Dow Hits Record High as Weak Jobs Report Fuels Rally, Nasdaq Slides on Tech Selloff

Wall Street closed out a shortened trading week with a split verdict on Thursday. The Dow Jones Industrial Average powered to a fresh record high, while the Nasdaq Composite and small-cap stocks slid as a weaker-than-expected June jobs report sent investors rotating out of high-flying technology names and into steadier, rate-sensitive sectors. Markets are closed Friday for the Independence Day holiday, so Thursday’s session was the last chance for traders to position themselves before the long weekend.

What Moved Markets

The Dow Jones Industrial Average gained 594.83 points, or 1.14%, to close at 52,900.07, a new all-time high. Twenty-four of the index’s 30 components finished higher, more than enough to offset losses in Caterpillar and UnitedHealth. The S&P 500 was essentially flat, adding just 0.01 points to finish at 7,483.24, as declines in technology stocks canceled out gains elsewhere in the index. The Nasdaq Composite fell 207.36 points, or 0.80%, to 25,832.67, dragged down by a broad pullback in megacap tech and semiconductor names. Small caps fared worse: the Russell 2000 dropped 1.08% to 2,980.05, slipping back below the 3,000 mark.

The driving force behind the day’s action was the June jobs report. The Labor Department said nonfarm payrolls rose by just 57,000 last month, well short of the 115,000 economists had expected and down sharply from a downwardly revised 129,000 in May. The unemployment rate actually ticked down to 4.2%, but that was mostly because fewer people were looking for work, as the labor force participation rate fell to 61.5%, its lowest level since March 2021. Initial jobless claims came in at 215,000, slightly below forecasts.

Investors read the soft jobs data as a sign the Federal Reserve will feel less pressure to keep interest rates elevated, which lifted rate-sensitive blue chips.

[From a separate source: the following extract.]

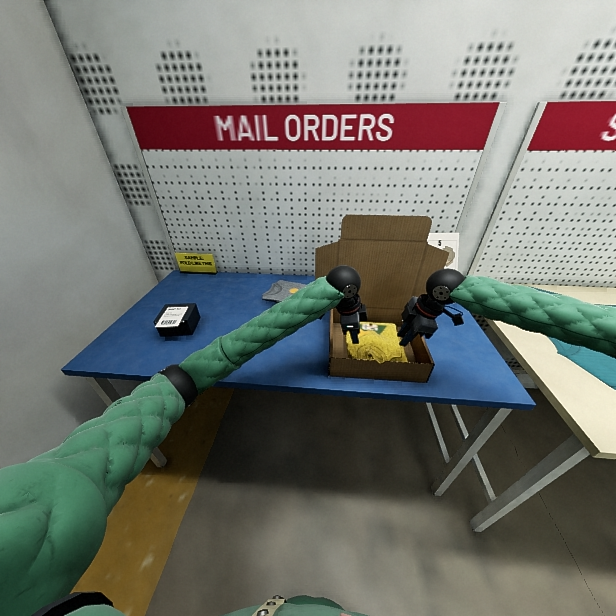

But the same data spooked momentum traders who had piled into this year’s artificial intelligence and semiconductor rally, and money rotated out of those crowded trades and into steadier sectors like health care, consumer staples, and utilities.

Notable Movers

Rivian (RIVN) surged nearly 13% to $19.38 after the electric vehicle maker raised its 2026 delivery guidance to a range of 65,000 to 70,000 vehicles, up from its prior forecast of 62,000 to 67,000, citing stronger-than-expected demand.

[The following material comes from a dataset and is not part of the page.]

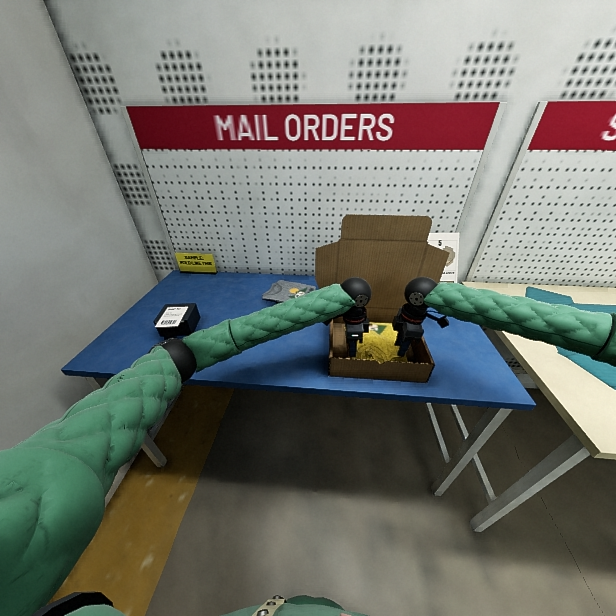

Apple (AAPL) gained 4.46% and McDonald’s (MCD) rose 3.34%, the two biggest boosts to the Dow’s record-setting session.

Tesla (TSLA) dropped 6.43% and Meta Platforms (META) fell 3.78%, leading a broader retreat in megacap technology stocks that weighed on the Nasdaq.

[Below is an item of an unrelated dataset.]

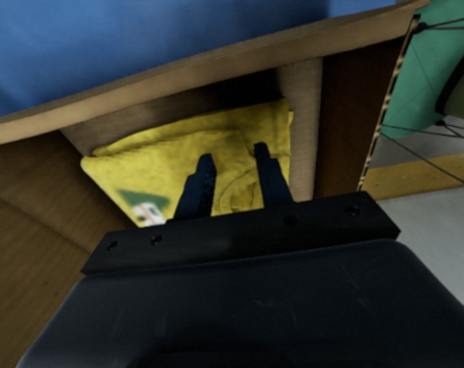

Cisco Systems (CSCO) declined 3.9% and Caterpillar (CAT) lost 3.20%, the two biggest drags on the Dow even as the index notched its record close.

Microsoft (MSFT) rose 1.5% after announcing a $2.5 billion investment to launch a new unit, Microsoft Frontier Company, aimed at helping corporate clients deploy artificial intelligence systems.

Looking Ahead

Markets will be closed Friday, July 3, in observance of Independence Day and will reopen for regular trading on Monday, July 6. When trading resumes, investors will be watching whether Thursday’s rotation out of technology and into value and defensive stocks continues, or whether the AI and semiconductor trade regains its footing. Attention is also turning to the second-quarter earnings season, which begins in earnest in the coming weeks; analysts at FactSet currently project S&P 500 earnings growth of roughly 22% year over year, which would mark a second straight quarter of growth above 20%. With the jobs market showing signs of cooling, upcoming inflation data and any commentary from Federal Reserve officials will also be closely watched for clues on the path of interest rates.